Bilateral foreign relations between Nicaragua and the Republic of South Ossetia began on 5 September 2008, when Nicaragua extended diplomatic recognition to South Ossetia.

At a press conference in November 2008, Nicaraguan Foreign Minister Samuel Santos Lopez said, "Certainly, we think that the decision [to recognize independent Abkhazia and South Ossetia] was fair and appropriate. They [the republics] must be given time for inner formalities. We will coordinate the possibility and terms of direct diplomatic relations at a convenient moment. Obviously and logically, we will be acting via our friends, probably Russia, to establish closer contacts and diplomatic relations [with the republics]."
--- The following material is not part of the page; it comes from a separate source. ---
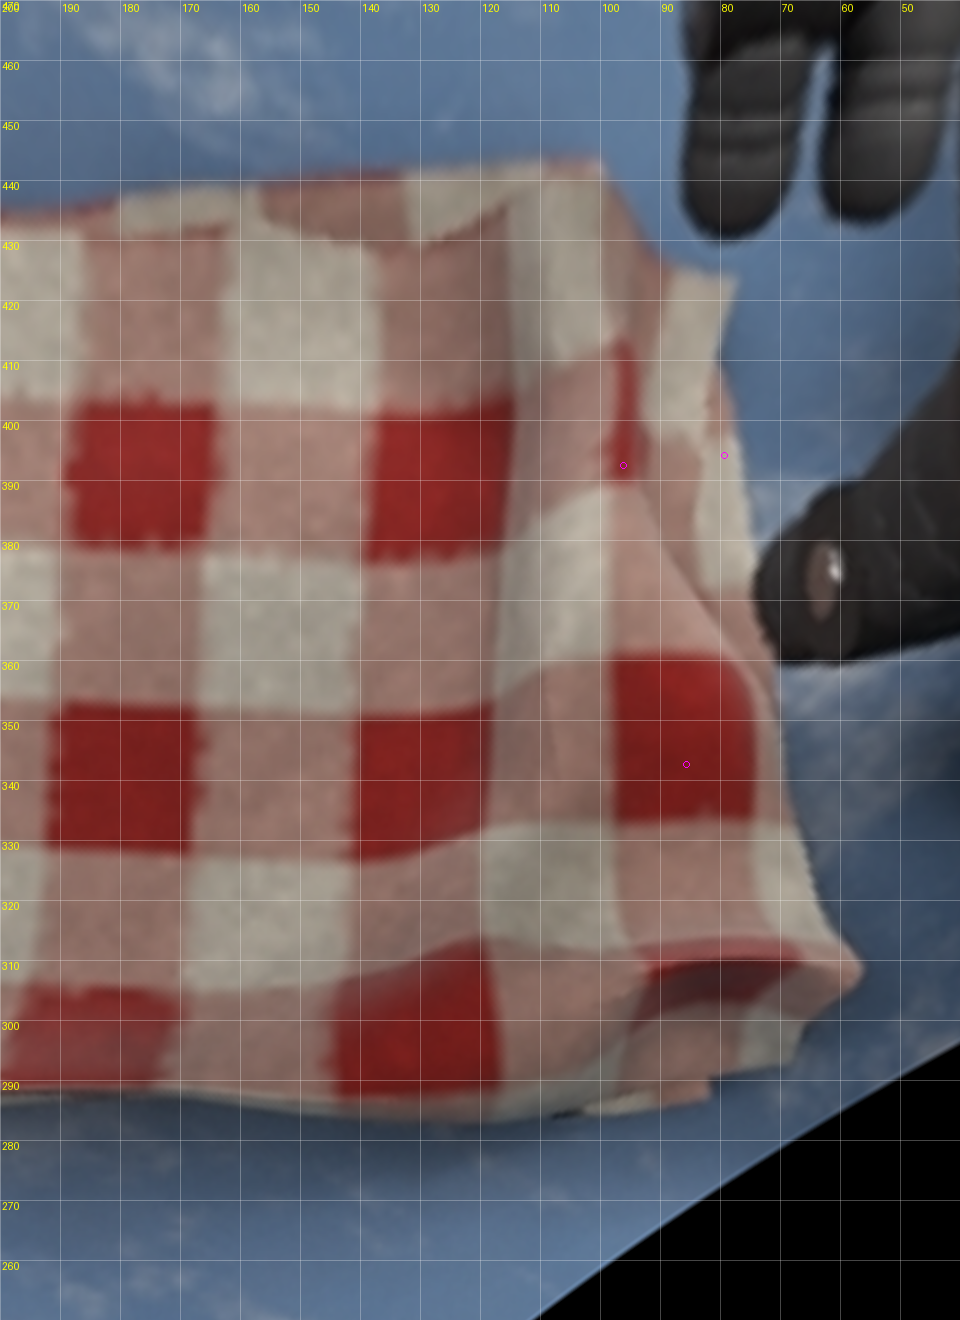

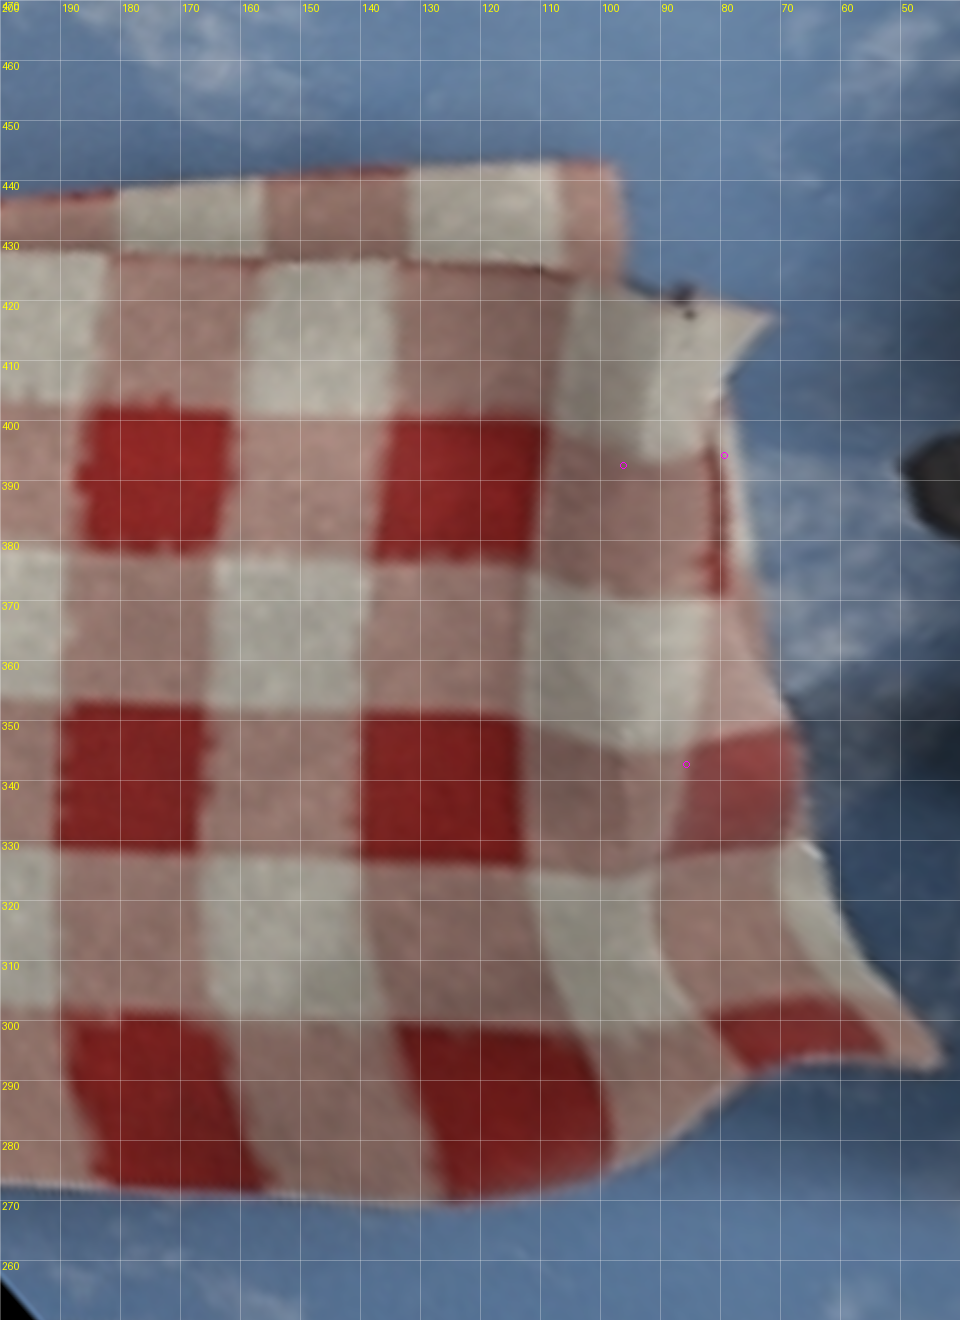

The recognition of South Ossetia by Nicaragua triggered immediate reactions from other countries involved in the dispute over the status of South Ossetia. Georgia responded to Nicaragua's concurrent recognition of Abkhazia and South Ossetia by cutting diplomatic relations with the Central American state at the end of November 2008. Russia offered to strengthen ties with Nicaragua and to provide aid to Nicaragua to help rebuild areas damaged by hurricanes. The U.S. Secretary of Commerce canceled a planned trip to Nicaragua, with the U.S. Ambassador in Managua saying, "It isn't the appropriate moment for the visit."

After succeeding Eduard Kokoity as President of South Ossetia, Leonid Tibilov dismissed Nariman Kozaev as Ambassador on 25 July 2012.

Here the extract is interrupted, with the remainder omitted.